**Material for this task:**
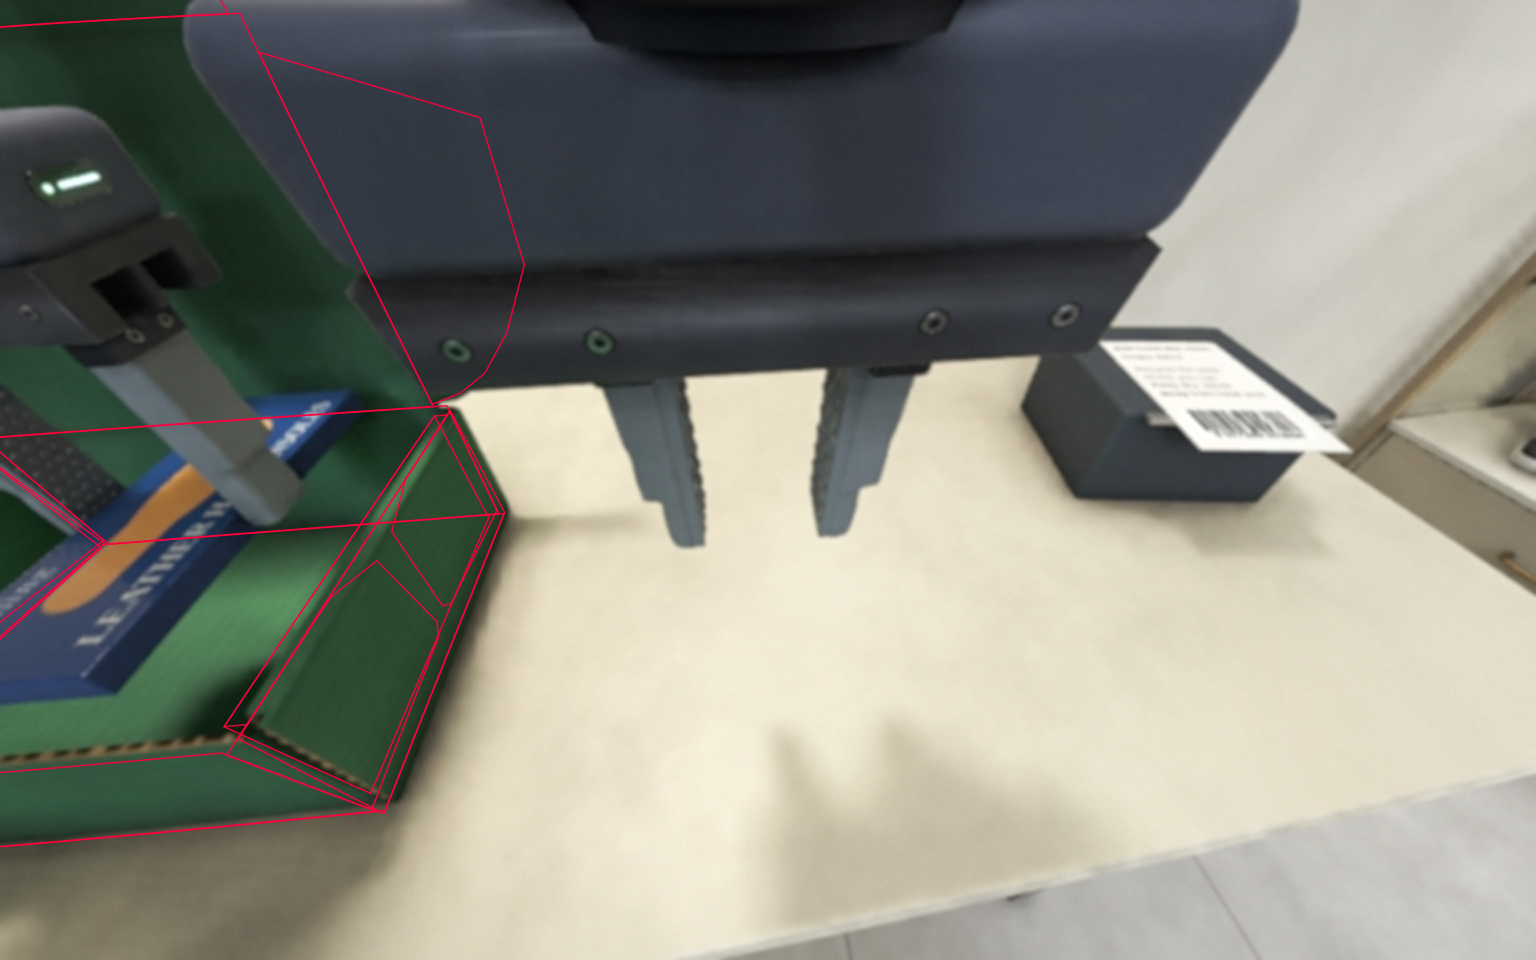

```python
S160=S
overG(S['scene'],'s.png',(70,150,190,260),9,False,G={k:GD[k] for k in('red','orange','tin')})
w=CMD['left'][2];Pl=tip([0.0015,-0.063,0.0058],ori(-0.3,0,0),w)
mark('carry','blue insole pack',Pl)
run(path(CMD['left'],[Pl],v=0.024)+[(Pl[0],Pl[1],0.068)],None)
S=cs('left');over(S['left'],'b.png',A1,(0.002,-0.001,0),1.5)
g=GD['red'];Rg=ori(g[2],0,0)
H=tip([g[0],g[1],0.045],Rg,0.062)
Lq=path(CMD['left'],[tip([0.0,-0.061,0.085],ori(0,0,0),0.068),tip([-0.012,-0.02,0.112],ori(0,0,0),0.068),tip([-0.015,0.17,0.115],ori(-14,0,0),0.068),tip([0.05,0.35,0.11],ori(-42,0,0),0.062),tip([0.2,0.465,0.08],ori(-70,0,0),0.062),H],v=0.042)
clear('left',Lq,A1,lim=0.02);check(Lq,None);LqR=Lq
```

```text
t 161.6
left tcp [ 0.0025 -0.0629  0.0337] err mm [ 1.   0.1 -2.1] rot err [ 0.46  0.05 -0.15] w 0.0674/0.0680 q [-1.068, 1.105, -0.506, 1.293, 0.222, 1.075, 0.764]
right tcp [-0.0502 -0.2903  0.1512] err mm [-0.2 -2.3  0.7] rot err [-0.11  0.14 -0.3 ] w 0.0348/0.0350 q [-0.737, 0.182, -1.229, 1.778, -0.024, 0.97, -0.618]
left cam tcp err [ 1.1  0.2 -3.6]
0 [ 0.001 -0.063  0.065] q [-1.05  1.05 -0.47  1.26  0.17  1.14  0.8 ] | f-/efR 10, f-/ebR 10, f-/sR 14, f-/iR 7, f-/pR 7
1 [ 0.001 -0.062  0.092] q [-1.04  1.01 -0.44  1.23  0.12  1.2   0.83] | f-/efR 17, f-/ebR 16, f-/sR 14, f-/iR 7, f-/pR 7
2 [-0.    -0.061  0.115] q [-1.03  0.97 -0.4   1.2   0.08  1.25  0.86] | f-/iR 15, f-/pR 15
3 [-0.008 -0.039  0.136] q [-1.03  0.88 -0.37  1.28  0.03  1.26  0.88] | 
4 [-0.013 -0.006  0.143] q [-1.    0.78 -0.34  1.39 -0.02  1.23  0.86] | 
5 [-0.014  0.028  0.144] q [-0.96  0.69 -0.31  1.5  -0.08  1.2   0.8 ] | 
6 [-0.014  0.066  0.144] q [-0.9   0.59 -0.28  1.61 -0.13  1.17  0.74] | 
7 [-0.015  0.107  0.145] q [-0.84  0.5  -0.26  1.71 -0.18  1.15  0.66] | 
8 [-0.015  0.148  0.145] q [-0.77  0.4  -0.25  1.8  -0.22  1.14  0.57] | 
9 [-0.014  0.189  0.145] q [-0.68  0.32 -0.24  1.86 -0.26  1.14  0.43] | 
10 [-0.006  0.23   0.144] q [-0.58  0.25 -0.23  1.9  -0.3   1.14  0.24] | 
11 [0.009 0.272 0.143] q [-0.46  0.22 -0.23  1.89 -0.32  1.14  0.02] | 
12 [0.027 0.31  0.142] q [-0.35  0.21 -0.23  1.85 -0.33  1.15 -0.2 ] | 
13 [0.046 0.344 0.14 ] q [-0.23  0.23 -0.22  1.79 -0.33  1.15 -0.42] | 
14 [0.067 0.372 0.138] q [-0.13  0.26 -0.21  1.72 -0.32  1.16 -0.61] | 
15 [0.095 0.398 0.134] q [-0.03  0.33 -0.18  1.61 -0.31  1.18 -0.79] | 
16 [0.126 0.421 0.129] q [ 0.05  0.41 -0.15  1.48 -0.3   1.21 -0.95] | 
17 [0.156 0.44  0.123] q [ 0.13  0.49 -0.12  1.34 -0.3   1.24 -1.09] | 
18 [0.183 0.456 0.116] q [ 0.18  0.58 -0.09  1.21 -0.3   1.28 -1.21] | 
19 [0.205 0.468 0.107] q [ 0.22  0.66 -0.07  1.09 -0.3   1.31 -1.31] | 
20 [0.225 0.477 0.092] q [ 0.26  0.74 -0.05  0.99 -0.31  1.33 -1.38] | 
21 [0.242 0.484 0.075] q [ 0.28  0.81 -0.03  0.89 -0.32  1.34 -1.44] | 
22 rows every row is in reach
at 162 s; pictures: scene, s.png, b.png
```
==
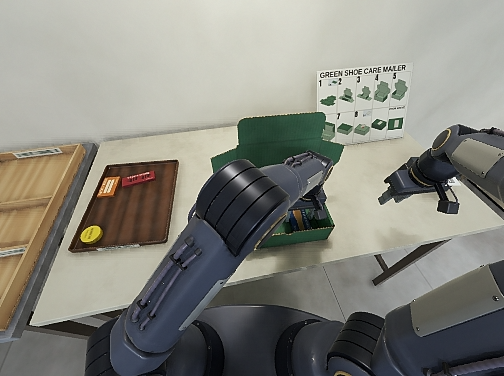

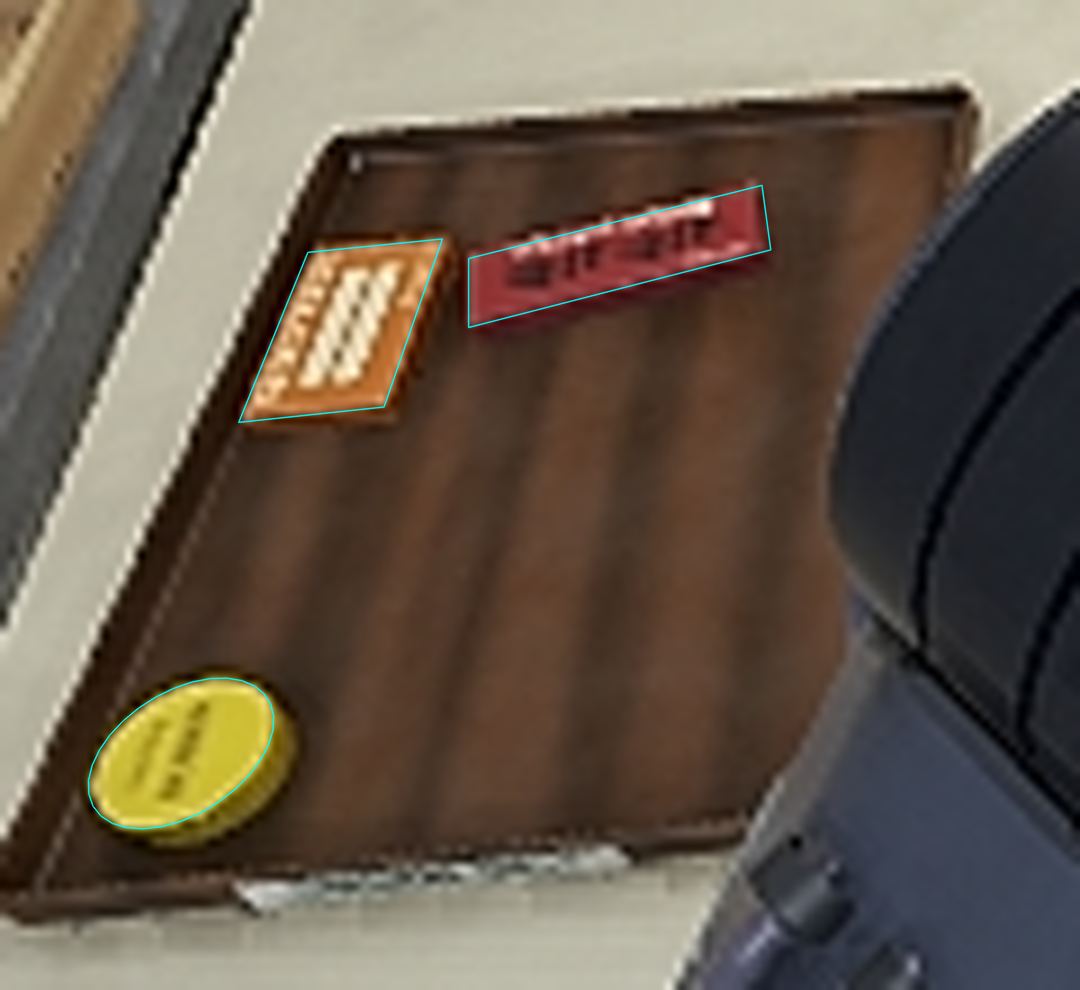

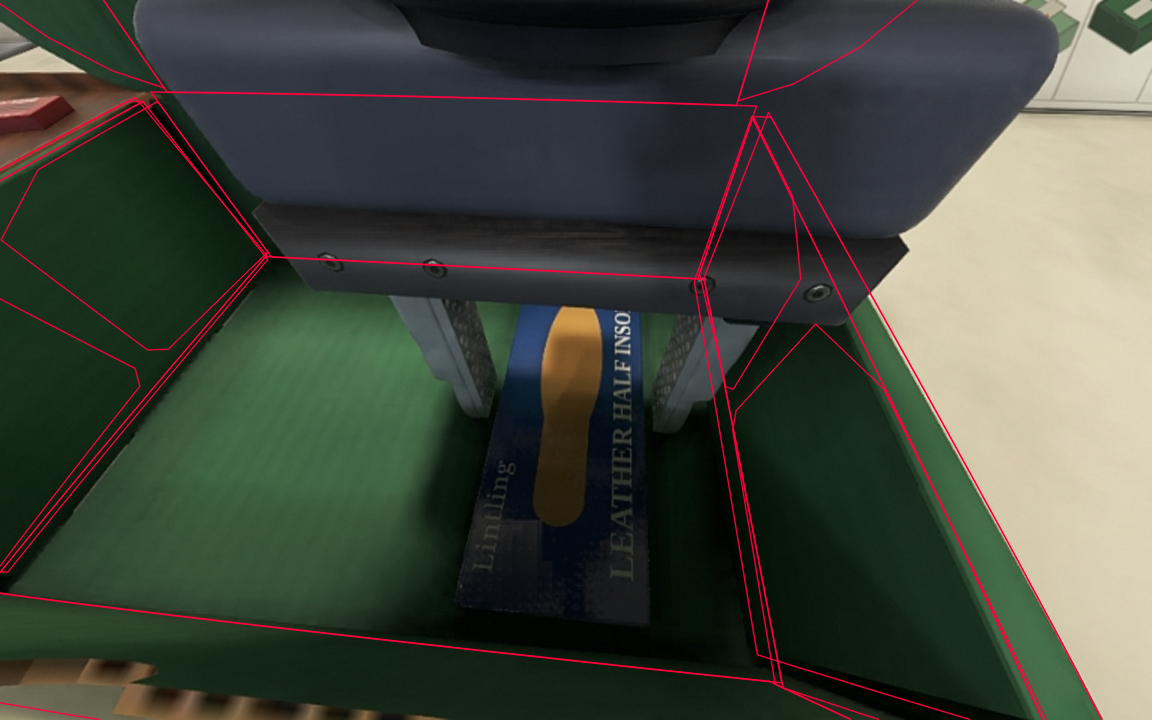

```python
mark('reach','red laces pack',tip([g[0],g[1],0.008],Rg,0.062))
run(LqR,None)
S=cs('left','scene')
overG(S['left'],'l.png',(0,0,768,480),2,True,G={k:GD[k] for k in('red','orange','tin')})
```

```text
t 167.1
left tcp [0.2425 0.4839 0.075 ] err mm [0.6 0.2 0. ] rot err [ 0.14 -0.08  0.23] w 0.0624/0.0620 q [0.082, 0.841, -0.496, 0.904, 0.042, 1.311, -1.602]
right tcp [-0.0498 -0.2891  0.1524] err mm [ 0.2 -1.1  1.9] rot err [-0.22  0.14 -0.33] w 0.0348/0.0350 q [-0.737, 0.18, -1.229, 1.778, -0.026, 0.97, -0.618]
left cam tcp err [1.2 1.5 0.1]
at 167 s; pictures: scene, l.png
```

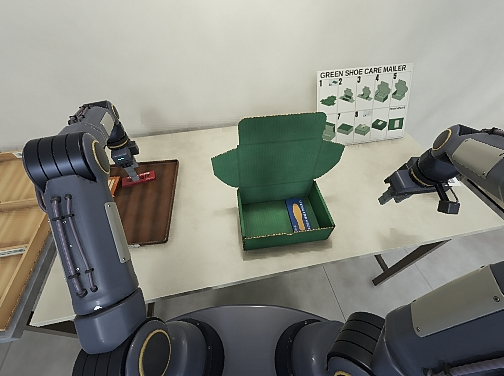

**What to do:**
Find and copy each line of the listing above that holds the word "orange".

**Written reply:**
overG(S['scene'],'s.png',(70,150,190,260),9,False,G={k:GD[k] for k in('red','orange','tin')})
overG(S['left'],'l.png',(0,0,768,480),2,True,G={k:GD[k] for k in('red','orange','tin')})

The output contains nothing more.